Two years ago, when I met Asher, I had the compulsion to go light again. He met me with natural - all me - blonde hair. On the next trip to NYC I had blonder highlights and by the time he moved here, I was thinking platinum again. He loved that I changed my hair often.
But when I got engaged last year, mom got worried. She and I worked with two hairdressers to return my hair to a light natural-colored blonde. It didn't quite work and it ended up still white on the ends, with darker roots. None of them would put low-lights (darker pieces) in for fear of having it not take.
So after the wedding, I decided I wanted a change. I went to my girl and she gave me both a terrible haircut and color - choppy crazy layers and brownish grey hair, not any color you would frame your face in. I was sad because she didn't listen to A WORD I said about the color or the cut. Everyone at work lied to me, those who didn't lie stayed silent as if no major change had taken place. Until, the VP of the company came in to work. She immediately said, "It is terrible, I'm sending you to my girl. My treat." So I eagerly went to her salon in downtown Seattle and I was transformed. The haircut fixed, to the best of her abilities, and the color made into a darker blonde, more intentional shade.
Over the course of the last week, I became high maintenance. With my new hair, I blow dry, curl, hairspray, apply makeup and shocking lip colors. Asher is overwhelmed. Every time I leave the house without him he says, "now remember you have a husband at home" and slaps my butt. Everyone at work, seriously, like 15 people, were like "wow, I love your new look." Relief. Though I spend at least 20 minutes more on my hair than I did before, I now have a style that can do so many different looks (see the Farrah in the pic above). I found that when you put more effort into your appearance, you actually feel better about yourself (duh). And this look is so much more interesting than the straight, long, white-blonde hair.
A girl can only go through so much related to her hair.
PS. this new haircut would totally look hot platinum -blonde. I am restraining myself.

Friday, October 3, 2008

I am a convert

I most always wear high heels. Or I should say until this week I always wore high heels. Even on the weekends and even though I am taller than my husband who is my same height in flat shoes. But I bought some cute, cute jeans at Lane Bryant and wandered next door and bought some cute, cute flats at Payless.
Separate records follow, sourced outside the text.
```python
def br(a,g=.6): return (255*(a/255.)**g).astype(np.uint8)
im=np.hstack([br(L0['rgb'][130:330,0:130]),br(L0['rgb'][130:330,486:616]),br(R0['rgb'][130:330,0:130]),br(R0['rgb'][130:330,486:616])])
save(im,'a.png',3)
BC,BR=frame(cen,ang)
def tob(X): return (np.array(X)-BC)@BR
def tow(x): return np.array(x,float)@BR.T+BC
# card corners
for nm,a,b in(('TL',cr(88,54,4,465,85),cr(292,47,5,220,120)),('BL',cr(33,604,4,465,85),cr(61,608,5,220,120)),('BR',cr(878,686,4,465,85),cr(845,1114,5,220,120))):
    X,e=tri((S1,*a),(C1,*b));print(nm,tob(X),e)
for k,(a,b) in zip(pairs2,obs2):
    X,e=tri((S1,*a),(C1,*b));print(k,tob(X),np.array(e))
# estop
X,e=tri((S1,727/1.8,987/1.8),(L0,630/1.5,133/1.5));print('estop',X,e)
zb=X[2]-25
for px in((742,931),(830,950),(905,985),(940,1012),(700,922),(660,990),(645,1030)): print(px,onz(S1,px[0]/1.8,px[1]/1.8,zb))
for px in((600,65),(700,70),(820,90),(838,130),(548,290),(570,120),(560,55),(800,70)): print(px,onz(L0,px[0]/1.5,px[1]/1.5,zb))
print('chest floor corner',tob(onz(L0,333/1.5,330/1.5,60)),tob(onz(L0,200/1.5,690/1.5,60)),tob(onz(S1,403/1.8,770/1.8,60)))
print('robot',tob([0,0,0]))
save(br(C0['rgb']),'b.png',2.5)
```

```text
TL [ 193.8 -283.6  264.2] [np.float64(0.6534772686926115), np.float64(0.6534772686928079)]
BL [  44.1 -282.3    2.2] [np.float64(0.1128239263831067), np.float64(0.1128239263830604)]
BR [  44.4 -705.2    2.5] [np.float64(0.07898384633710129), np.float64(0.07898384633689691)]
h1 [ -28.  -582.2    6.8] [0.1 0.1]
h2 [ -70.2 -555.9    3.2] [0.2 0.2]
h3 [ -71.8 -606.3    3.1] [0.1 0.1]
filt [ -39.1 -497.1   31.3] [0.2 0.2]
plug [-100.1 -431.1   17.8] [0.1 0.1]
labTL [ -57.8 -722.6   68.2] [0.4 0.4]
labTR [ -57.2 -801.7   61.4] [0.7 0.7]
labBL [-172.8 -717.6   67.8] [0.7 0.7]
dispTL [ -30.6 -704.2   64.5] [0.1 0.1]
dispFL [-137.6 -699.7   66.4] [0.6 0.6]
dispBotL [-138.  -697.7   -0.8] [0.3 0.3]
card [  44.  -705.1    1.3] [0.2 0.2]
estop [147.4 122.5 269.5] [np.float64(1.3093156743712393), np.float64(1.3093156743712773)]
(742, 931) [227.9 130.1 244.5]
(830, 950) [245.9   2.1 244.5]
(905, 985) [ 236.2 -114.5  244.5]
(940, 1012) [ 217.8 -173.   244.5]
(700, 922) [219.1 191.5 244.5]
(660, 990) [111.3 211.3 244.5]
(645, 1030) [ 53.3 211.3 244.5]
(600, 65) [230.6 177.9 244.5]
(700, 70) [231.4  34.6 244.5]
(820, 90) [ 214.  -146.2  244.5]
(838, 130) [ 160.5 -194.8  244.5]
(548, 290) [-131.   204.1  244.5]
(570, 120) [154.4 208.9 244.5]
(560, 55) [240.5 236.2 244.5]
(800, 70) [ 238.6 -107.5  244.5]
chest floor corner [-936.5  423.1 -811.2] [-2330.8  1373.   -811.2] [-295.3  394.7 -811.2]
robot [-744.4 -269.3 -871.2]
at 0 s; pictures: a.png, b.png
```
I love my jeans. They are sexy, long, stylish and they totally fit me right, curves and all. I love jeans and have about 30 pair in my closet that I buy thinking they will be "the ones" but they wash up weird or end up looking terrible on me. It is hard because I am in this place in between normal and plus sized clothes so usually the normal girl pants are too tight and the plus size girl jeans are ugly and too big or ill fitting. I love my new jeans. Asher loves my butt in my new jeans.

I never shop at Payless but I recently saw on the Patricia Fields website that she is designing a line for them. My store doesn't carry them but they carry other styles that are so super cute. And if I want to buy the Patricia Field's designs they give free shipping and free returns in the store. Plus, they are coupon crazy so I got a pair today for $10!

Tuesday, September 30, 2008

Hank Cameron Ewing


This is the little boy who stole our hearts.

Sept 28, 2008 - 4:35p.m.

7Lbs. 10.9Oz

20Inches long

13.75 Inch Head

Hank's daddy likes to wear all kinds of hats so we think there may be a custom fedeora or kangol on the way. Why else measure the head?

Dev did such a good job, pushing him hard to get him out. He is a good sleeper and a good eater and he got the best of both gene pools. What a cutie!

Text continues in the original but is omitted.